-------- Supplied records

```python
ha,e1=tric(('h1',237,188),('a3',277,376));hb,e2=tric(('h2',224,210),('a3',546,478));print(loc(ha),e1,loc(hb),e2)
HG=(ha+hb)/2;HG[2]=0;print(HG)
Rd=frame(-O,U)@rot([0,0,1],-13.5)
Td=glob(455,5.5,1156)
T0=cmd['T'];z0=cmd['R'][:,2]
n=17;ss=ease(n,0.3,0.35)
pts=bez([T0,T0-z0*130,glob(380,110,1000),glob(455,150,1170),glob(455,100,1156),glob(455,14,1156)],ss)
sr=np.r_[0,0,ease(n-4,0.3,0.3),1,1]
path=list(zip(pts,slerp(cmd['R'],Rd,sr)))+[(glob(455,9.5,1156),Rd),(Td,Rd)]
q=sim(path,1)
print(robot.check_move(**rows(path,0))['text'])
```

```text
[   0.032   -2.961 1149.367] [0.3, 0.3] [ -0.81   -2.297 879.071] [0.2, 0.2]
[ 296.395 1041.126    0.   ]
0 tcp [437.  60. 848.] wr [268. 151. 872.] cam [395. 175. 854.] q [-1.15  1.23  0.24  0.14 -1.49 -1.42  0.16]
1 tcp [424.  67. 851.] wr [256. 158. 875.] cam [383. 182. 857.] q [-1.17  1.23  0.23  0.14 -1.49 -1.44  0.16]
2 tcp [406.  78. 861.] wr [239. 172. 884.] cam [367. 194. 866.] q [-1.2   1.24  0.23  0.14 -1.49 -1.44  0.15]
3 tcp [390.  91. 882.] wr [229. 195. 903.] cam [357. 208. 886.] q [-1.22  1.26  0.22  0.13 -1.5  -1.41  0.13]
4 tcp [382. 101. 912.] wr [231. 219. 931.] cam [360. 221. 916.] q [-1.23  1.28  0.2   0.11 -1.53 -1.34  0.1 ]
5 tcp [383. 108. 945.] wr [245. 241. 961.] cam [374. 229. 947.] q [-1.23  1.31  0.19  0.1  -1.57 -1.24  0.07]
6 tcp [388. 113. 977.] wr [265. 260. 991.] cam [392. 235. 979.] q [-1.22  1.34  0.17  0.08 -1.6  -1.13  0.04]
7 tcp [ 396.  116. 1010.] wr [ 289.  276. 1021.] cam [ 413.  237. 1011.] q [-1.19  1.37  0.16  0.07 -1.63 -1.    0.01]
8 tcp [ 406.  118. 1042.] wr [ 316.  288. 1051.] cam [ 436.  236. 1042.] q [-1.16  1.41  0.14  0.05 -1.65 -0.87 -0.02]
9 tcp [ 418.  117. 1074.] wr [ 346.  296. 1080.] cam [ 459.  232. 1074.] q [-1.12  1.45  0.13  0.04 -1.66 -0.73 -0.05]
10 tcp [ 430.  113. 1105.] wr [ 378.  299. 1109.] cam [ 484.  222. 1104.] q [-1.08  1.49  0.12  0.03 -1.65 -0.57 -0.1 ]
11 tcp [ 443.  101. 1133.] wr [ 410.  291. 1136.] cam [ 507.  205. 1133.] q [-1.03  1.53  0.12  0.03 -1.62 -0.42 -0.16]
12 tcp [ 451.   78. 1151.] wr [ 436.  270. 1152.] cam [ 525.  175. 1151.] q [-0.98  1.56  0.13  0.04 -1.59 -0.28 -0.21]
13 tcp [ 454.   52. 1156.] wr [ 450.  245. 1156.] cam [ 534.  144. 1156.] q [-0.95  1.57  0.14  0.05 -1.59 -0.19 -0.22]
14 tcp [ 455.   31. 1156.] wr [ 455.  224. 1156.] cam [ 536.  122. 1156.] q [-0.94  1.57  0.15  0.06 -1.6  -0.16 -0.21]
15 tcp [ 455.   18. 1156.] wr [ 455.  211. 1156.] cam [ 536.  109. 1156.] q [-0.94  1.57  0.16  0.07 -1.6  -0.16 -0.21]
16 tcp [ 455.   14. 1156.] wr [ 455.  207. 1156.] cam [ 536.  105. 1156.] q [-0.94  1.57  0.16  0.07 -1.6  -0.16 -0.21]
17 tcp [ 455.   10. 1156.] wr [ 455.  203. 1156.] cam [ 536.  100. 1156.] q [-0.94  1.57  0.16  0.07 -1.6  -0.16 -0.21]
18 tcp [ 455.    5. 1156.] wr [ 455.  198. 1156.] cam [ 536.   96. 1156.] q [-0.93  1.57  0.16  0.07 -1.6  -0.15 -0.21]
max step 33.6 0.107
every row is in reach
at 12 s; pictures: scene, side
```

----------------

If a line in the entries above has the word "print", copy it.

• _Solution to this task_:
ha,e1=tric(('h1',237,188),('a3',277,376));hb,e2=tric(('h2',224,210),('a3',546,478));print(loc(ha),e1,loc(hb),e2)
HG=(ha+hb)/2;HG[2]=0;print(HG)
print(robot.check_move(**rows(path,0))['text'])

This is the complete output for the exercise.